明治5年(1872)8月の「学制」公布を受けて、東京府は「東京府管下中小学創立大意」を、明治6年2月に立案している。
「学制」では、全国を八大学区(東京府は第一大学区に属す)に分け、各大学区に1大学を設置し、各大学区は32の中学区を設け、各中学区に1中学を置き、1中学区を210の小学区に分割して、各小学区に1小学校を設立する構想になっていた。

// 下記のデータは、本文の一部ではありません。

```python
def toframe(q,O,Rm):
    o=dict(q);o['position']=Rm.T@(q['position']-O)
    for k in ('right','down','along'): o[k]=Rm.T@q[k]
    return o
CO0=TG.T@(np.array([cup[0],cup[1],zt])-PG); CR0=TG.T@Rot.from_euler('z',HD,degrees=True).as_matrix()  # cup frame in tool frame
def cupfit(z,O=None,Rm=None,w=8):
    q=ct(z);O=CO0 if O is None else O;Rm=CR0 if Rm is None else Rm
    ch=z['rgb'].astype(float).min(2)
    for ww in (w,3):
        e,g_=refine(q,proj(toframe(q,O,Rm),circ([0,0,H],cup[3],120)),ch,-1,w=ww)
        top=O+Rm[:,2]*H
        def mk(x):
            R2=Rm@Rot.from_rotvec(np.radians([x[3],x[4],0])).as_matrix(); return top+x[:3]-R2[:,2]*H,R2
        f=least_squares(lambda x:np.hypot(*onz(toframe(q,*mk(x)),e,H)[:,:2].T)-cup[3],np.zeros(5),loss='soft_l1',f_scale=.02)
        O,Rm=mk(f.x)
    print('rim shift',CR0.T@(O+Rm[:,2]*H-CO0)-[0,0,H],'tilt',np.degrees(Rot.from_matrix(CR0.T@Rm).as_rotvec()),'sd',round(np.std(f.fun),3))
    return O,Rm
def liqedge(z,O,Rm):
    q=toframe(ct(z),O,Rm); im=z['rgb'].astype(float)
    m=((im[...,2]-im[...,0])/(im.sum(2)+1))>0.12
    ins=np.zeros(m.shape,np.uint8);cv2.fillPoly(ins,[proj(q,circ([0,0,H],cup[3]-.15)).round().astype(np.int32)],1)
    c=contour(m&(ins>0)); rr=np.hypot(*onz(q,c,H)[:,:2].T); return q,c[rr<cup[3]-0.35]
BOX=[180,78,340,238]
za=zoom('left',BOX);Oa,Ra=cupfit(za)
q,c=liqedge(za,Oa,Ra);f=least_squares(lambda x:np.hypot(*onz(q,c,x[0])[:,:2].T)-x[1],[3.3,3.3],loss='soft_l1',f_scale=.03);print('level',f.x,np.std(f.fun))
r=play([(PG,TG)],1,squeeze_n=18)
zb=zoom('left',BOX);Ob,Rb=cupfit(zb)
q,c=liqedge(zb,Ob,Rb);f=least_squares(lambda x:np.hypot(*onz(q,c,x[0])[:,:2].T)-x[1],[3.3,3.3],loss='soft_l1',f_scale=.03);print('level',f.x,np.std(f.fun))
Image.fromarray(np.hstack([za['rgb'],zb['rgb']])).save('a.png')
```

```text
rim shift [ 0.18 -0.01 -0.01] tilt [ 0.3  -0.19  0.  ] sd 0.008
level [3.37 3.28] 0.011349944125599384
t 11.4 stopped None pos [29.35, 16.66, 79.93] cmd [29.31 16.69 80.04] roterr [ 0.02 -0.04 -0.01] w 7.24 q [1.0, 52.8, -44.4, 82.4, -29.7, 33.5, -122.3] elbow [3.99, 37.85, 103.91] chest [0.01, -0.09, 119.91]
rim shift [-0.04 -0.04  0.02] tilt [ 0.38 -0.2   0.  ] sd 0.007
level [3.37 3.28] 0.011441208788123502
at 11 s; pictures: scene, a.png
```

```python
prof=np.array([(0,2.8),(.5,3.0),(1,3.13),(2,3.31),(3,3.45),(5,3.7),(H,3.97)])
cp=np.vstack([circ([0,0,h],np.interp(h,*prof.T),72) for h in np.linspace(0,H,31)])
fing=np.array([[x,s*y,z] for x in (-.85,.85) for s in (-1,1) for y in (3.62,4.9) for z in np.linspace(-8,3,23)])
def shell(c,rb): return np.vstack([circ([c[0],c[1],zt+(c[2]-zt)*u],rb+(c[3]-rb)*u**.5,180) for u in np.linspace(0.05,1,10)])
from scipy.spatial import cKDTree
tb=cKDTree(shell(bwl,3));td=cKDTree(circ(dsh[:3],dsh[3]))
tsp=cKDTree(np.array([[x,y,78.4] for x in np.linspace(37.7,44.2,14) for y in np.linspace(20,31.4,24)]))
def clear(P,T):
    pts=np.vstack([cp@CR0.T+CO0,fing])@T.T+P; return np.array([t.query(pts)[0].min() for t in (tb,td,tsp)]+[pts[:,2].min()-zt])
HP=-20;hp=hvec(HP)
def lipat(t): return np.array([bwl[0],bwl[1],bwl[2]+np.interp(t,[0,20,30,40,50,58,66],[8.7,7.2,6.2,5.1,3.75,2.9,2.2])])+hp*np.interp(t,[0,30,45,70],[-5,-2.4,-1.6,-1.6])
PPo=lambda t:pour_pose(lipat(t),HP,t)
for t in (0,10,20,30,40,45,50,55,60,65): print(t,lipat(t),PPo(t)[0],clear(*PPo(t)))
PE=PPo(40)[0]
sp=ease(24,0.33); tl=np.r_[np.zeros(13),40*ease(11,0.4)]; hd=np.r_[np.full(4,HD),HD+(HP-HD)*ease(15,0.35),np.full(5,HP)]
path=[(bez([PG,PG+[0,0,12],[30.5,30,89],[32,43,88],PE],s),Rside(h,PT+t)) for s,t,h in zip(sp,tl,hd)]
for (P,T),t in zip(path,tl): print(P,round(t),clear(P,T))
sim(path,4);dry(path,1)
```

東京府は、この「大意」において行政区を基にして次の6中学区を定めた。
第一条 管下ヲ分ツテ六中学区トス
第一中学区 第一大区 此人員十七万千五百九十人
第二中学区 第二大区及品川口郷村四区属此 此人員十二万六百二十三人
第三中学区 第三大区及内藤新宿口八区属此 此人員十万六千五百五十四人
第四中学区 第四大区及板橋口郷村一区属此 此人員八万九千六百七十二人
第五中学区 第五大区及千住口郷村三区属此 此人員十六万七千八百四十九人
第六中学区 第六大区及葛飾郡三区属此 此人員十三万八千五百四十人
総計六中学区 総人員七十九万四千八百二十八人
第一大学区に設けられた督学局の指示に従って、小学区を1023に分画したが、制度的にも財政的にも困難であるとして行政区画の小区に各1校の115校をめざすこととした。
そして次のように、各大小区の区戸長に伝えている。
太政(ダジョウ)官壬申第二百十四号御布告之御旨趣ニ基キ此度小学起立之方法相定候間条則ニ照準シ府下毎区ニ一小学ヲ建幼童之子第ハ男女之別ナク一般ニ従学セシメ候様致シ度事ニ候尤本文被仰出之通学問ハ其身之財本ヲ貯へ産ヲ治メ生ヲ遂(トグ)ル之基タルヲ以テ学事ニ関スル費用ハ其区毎之民費タルヘキハ勿論ニ候得共開学之始ニ付当分学区御扶助之為メ人頭九厘之割ヲ以官金下賜候間区々申合便宜ニ従ヒ学舎ヲ取建子第ヲシテ必ス学ニ就カシメ候様可致事
但毎区一校宛取建候儀一時ニハ難行届且学校之趣モ了解致兼可申ニ付差向扶助金ヲ本トシ旧六小学取交各大区ニ三校以上取設候条男女トモ六歳以上最寄小学へ従学為致可申尤当分私学家塾へ通学致シ候トモ可為勝手事
小学校の具体的な設立計画を立てた東京府は、第一大学区督学局に伺いをたて、認可を得ている。これによれば、第二大区の育幼舎(桜川小の前身)、第五大区の習成舎、第六大区の有志設立による11舎を小学校に改制したのを合わせ、約40校の設立が可能であるとしている。そして、各小区ごとに1校ずつ設立するとしながら、それも一時にはできないと、文部省直轄となった既設の6小学校を含めて、各大区に3校ずつ、さし当たり次の18校の設置から取りかかることにした。
差向十八校取立仕法
第一大区 三ケ所新規取立
第二大区 一ケ所ハ小学第一校(鞆絵小)依旧
二ケ所新規(桜川小、御田小)
第三大区 二ケ所ハ小学第二校、第三校依旧
一ケ所新規(赤坂小)
第四大区 一ケ所ハ小学第四校依旧、二ケ所新規
第五大区 一ケ所ハ小学第五校依旧、二ケ所新規
第六大区 一ケ所ハ小学第六校依旧、二ケ所新規
東京府は、当分私学家塾へ通学することも勝手であることを認めている。このことは、東京府の教育行政が、私立学校の存続を認め、公立学校との両立によって「小学教則」の実現をめざしたものであることを示している。